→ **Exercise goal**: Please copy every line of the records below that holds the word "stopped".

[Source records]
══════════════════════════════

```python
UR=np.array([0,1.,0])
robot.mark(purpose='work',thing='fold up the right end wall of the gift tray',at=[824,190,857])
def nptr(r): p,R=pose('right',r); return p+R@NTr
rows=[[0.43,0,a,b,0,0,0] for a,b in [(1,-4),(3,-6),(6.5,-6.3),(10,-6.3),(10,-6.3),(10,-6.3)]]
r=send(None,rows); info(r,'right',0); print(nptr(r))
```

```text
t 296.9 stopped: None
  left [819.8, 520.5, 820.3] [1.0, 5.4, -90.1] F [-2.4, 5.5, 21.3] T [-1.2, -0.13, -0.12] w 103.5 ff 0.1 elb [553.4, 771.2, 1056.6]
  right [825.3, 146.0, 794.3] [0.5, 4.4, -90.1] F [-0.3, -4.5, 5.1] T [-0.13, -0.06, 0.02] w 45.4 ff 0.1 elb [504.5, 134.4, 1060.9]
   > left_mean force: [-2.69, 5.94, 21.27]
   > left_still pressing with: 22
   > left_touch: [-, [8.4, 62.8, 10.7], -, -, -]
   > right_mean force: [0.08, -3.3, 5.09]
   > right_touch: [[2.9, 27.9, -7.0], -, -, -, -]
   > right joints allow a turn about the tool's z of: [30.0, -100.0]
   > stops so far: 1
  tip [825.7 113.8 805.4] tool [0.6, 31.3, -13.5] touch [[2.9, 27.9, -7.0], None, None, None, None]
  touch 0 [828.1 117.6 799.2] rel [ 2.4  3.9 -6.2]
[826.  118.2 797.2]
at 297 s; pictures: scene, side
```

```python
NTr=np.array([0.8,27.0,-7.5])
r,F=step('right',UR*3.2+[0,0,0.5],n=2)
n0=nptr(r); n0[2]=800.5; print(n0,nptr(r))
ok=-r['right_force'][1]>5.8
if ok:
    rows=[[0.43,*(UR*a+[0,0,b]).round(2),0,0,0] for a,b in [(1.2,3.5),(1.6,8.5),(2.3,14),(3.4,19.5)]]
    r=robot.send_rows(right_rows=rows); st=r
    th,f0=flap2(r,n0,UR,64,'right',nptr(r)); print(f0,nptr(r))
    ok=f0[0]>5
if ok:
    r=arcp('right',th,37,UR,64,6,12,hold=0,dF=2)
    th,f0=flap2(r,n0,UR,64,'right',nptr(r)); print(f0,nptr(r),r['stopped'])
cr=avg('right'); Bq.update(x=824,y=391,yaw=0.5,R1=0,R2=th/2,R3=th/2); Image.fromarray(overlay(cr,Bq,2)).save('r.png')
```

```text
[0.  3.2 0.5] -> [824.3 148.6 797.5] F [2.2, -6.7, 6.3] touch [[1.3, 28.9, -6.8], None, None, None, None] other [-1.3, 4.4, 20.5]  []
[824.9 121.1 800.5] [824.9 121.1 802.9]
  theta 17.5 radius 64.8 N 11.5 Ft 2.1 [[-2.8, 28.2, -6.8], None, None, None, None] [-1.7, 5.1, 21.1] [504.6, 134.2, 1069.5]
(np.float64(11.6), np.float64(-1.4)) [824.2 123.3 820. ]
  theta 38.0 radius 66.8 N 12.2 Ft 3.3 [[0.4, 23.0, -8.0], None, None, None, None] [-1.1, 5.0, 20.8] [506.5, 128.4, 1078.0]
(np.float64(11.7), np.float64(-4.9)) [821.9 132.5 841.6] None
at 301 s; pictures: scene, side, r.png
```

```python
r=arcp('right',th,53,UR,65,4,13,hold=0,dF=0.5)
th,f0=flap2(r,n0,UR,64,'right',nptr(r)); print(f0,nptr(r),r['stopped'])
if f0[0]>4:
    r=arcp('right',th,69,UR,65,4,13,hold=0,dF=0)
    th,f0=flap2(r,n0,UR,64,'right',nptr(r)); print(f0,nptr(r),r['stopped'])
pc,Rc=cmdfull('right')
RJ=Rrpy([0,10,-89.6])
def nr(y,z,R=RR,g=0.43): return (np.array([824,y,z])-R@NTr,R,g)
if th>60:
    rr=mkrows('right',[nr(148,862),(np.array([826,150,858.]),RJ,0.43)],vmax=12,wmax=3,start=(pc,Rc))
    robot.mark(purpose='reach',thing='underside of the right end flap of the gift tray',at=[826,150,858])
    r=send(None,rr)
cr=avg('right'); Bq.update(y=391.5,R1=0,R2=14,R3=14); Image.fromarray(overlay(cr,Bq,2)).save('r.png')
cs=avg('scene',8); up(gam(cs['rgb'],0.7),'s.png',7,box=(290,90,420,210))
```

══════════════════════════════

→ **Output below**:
t 296.9 stopped: None
    th,f0=flap2(r,n0,UR,64,'right',nptr(r)); print(f0,nptr(r),r['stopped'])
th,f0=flap2(r,n0,UR,64,'right',nptr(r)); print(f0,nptr(r),r['stopped'])
    th,f0=flap2(r,n0,UR,64,'right',nptr(r)); print(f0,nptr(r),r['stopped'])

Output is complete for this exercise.